Olimpiada / Kolarstwo: Annemiek van Vleuten, która wczoraj źle upadła podczas ostatniego zjazdu olimpijskiego wyścigu szosowego, napisała tego wieczoru na Twitterze i wyraziła się jasno o swoim stanie zdrowia. Jak na okoliczności ma się dobrze, największym rozczarowaniem w tej chwili jest odejście.

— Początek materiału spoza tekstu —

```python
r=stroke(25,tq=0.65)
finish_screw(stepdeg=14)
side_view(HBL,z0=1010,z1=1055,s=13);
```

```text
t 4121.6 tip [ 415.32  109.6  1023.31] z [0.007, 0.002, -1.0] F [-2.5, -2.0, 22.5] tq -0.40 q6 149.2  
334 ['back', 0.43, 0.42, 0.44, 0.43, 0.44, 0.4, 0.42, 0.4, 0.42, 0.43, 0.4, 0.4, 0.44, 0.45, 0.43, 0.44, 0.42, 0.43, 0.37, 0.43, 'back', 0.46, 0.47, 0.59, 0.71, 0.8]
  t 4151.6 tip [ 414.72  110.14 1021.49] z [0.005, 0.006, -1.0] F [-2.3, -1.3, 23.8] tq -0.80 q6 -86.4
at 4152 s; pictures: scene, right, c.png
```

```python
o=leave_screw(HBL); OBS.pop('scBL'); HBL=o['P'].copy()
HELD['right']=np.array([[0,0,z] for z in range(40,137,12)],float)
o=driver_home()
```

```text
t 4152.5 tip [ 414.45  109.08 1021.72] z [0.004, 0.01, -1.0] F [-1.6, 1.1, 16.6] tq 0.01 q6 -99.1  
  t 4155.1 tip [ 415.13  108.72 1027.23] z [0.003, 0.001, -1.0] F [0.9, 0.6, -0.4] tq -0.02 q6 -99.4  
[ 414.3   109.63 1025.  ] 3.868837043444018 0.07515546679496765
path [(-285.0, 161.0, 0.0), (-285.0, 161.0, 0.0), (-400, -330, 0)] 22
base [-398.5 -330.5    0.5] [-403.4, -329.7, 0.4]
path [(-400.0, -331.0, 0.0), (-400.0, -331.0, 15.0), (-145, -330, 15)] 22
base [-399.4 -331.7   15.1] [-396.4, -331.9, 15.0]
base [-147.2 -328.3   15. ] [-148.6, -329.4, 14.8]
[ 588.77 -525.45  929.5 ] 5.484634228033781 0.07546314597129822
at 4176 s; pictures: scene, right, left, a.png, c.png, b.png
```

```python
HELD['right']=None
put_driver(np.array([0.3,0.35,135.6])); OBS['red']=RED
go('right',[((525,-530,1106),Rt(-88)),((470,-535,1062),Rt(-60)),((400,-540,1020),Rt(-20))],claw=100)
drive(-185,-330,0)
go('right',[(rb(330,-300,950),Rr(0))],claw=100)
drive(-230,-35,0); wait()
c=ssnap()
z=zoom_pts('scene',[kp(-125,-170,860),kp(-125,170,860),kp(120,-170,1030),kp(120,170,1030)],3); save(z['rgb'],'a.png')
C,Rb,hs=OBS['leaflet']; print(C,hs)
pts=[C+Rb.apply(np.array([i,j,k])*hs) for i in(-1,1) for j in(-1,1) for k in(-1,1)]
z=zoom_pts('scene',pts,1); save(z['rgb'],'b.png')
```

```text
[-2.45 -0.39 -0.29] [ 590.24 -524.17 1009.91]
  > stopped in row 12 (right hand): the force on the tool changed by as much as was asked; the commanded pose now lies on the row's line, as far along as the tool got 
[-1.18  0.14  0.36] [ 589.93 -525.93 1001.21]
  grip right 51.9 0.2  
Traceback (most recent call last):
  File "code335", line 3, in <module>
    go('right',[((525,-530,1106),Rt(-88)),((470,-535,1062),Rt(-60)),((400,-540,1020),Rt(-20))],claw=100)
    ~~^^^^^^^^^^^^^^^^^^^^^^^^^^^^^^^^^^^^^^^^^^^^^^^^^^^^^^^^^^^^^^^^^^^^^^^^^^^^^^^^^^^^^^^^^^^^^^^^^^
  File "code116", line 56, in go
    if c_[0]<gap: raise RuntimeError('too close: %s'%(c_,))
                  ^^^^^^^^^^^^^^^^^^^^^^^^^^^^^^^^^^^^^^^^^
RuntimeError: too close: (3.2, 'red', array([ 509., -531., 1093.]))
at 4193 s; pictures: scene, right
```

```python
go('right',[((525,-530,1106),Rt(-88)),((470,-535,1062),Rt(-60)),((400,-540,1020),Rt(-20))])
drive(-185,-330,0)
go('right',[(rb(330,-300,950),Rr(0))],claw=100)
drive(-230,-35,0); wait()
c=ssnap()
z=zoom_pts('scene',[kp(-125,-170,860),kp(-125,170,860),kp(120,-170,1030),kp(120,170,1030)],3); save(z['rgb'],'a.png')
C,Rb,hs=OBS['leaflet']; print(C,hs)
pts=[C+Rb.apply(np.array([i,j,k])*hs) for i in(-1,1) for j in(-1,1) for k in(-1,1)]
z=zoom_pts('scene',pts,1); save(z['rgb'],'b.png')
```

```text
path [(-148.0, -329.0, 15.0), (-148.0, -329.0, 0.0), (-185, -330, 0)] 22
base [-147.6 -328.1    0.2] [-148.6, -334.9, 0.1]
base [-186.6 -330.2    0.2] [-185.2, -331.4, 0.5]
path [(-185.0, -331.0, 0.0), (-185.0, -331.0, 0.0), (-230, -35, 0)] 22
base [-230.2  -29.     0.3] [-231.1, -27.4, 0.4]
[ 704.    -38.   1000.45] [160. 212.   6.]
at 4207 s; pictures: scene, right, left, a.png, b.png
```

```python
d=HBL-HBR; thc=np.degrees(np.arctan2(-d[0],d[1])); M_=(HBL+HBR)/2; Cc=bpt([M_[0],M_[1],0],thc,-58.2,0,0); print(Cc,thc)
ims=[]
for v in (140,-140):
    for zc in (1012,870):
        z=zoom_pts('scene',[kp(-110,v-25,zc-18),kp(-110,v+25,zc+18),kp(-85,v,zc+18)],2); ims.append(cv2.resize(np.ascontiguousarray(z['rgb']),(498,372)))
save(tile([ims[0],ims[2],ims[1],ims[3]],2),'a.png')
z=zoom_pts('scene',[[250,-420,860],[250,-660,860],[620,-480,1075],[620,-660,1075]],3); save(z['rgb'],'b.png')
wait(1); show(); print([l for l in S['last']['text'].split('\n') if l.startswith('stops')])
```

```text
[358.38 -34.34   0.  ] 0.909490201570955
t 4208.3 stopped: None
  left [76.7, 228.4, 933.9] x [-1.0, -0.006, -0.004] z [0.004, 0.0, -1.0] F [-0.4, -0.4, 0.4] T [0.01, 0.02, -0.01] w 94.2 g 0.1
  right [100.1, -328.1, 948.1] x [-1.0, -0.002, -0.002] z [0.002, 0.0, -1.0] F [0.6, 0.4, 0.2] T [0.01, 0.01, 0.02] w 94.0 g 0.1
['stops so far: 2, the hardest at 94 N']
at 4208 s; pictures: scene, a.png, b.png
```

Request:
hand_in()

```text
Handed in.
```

To był wstrząsający moment dla fanów kolarstwa i nowicjuszy w tym sporcie podczas transmisji na żywo z wyścigu szosowego kobiet w Rio de Janeiro. Prowadząca 33-letnia Annemiek van Vleuten z Holandii wpadła w poślizg na zakręcie niebezpiecznego zjazdu do Fort Copacabana i uderzyła głową w krawężnik. Van Vleuten leżał nieruchomo, gdy mijali innych jeźdźców. Nie tylko jadąca bezpośrednio za nią Amerykanka Mara Abbott była wyraźnie zdenerwowana tym widokiem, zwłaszcza rodaczka van Vleutena i późniejsza zwyciężczyni Anna van der Breggen była w szoku. „Kiedy zobaczyłem Annemika leżącego na poboczu drogi, byłem w szoku. Trochę to trwało, ale jakoś musiało się udać. Emma (Johansson) zatrzymała się obok mnie i powiedziała: „Chodź, zróbmy to dla Anne”.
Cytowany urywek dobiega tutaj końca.